The number of students who are transferring out of the district has also jumped. As of Tuesday afternoon, a total of 660 transferred, compared to just 52 last year. Of those, 474 have switched to an Alaska state correspondence school, or home school, and 186 went to a private school or left the state.

Two weeks remain before the school year begins on Aug. 20, Bishop cautioned. A little more than 1,700 student registrations are in process but have not yet been completed, she said.

The district announced last week that it would begin the school year with online-only classes because the coronavirus risk level has gone up.

Students can pick from three options and remain in the school district this year:

• They can sign up for their regular school, which starts online but may change to a mix of in-person and online classes or in-person only as the COVID-19 risk changes.

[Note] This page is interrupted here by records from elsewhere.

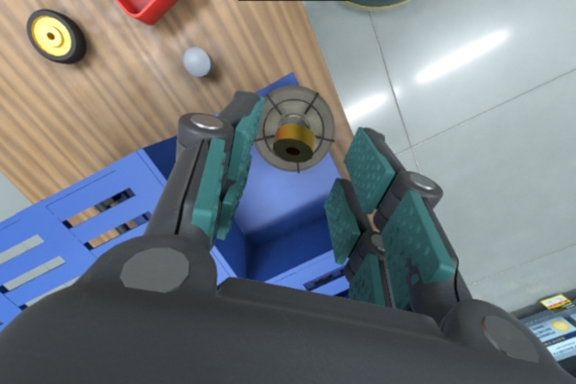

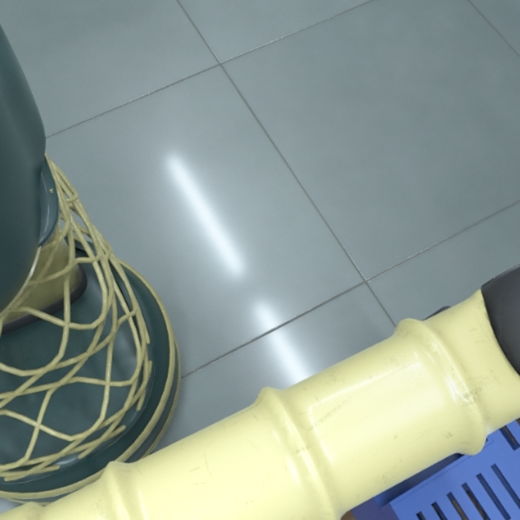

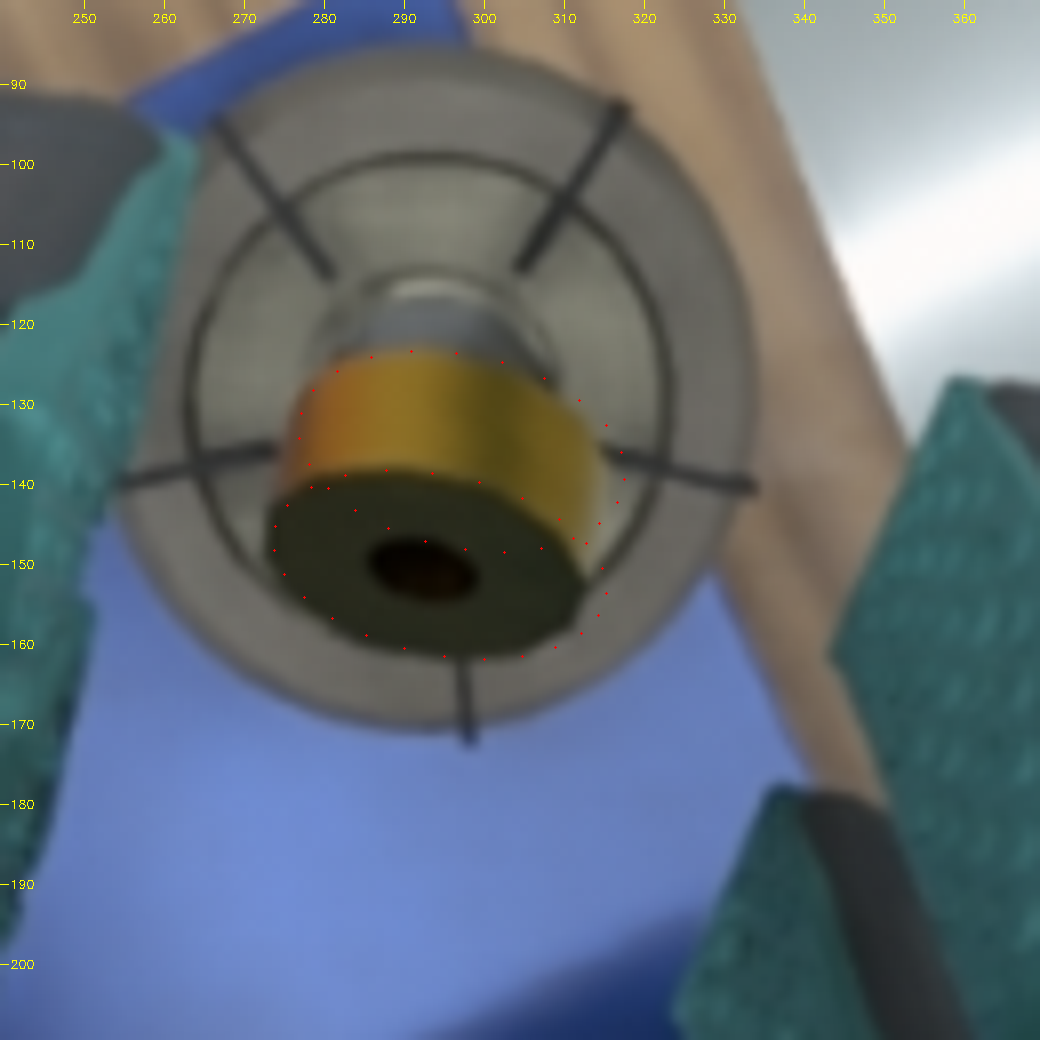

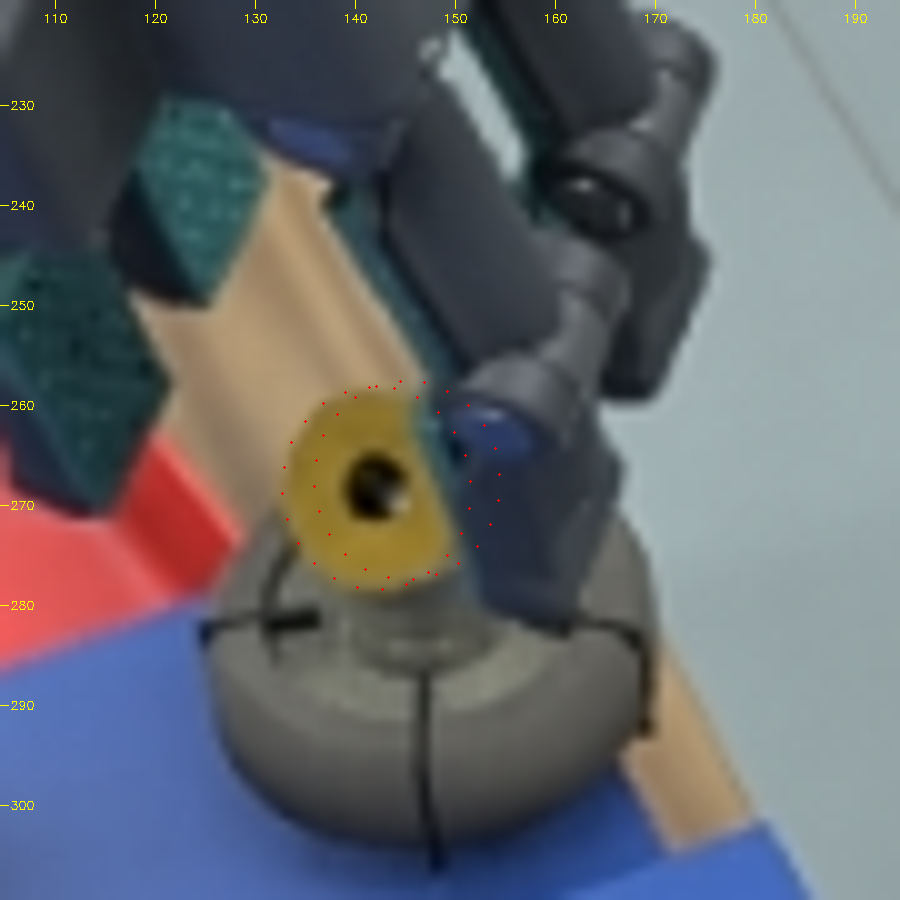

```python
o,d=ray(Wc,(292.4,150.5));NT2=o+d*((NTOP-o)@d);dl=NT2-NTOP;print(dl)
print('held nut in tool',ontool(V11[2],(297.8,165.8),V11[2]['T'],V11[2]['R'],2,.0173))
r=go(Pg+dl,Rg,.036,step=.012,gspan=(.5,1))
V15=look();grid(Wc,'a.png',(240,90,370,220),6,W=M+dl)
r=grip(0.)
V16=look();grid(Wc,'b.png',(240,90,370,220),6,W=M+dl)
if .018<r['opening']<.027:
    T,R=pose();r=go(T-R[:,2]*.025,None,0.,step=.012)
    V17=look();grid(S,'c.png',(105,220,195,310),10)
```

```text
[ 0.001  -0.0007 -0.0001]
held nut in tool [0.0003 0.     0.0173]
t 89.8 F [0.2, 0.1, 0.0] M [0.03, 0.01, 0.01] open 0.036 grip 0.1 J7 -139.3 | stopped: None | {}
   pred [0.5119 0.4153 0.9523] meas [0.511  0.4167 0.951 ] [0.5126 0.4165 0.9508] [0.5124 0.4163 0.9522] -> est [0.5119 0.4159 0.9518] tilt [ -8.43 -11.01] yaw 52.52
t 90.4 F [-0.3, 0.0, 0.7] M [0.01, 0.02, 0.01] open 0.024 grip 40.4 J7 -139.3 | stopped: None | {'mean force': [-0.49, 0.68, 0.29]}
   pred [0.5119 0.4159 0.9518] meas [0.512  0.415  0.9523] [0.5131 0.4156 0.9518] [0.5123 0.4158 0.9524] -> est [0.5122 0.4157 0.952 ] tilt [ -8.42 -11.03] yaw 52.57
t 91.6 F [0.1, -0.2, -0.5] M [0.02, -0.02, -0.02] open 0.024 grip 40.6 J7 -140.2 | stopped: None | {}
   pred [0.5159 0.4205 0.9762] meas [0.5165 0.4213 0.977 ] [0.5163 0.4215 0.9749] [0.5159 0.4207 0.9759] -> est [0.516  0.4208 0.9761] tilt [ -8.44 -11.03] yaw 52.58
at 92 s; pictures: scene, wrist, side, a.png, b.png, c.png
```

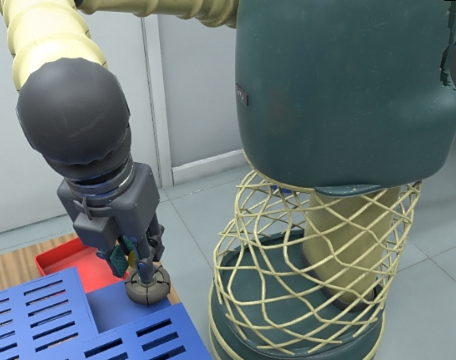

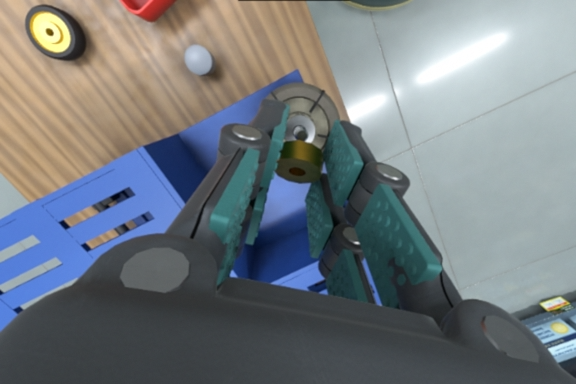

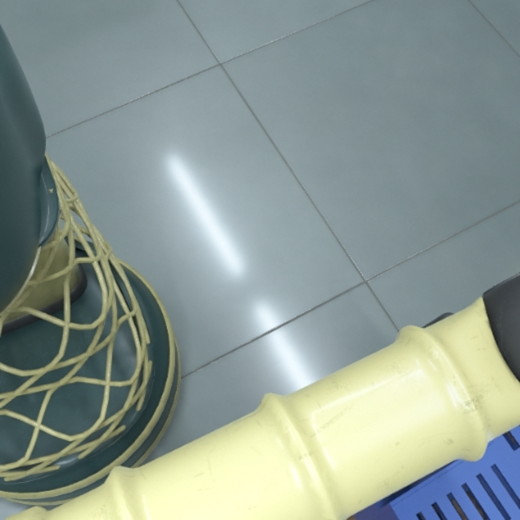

• They can choose the district’s new virtual program, which is designed like a home school but keeps the student enrolled in their neighborhood school.

• They can choose one of the district’s three other, already established home school programs.

Families may be slow to register because they are still choosing the option that will work best for their specific situation, district officials said.

“Parents have really big decisions to make, so I don’t know that we can hurry it,” deputy superintendent Mark Stock said of the registration process.

The enrollment process also has some major differences from previous years, since families must now schedule appointments instead of dropping in and must go through a health screening before entering school buildings. That slows the enrollment process down, Bishop said. It is possible to fully enroll online, but many families want face-to-face appointments with district counselors.

Anchorage School District Chief Financial Officer Jim Anderson said it’s too soon to tell just how large of an impact the pandemic will have on the school’s finances. Public schools get money through a formula which is based on school enrollment, and so any time that drops, a school has less money for its programs.

Each year, school administrators factor in an enrollment buffer of between 50 to 500 students as they prepare for the coming year, Bishop said.

This drop is “significant compared to that,” she said.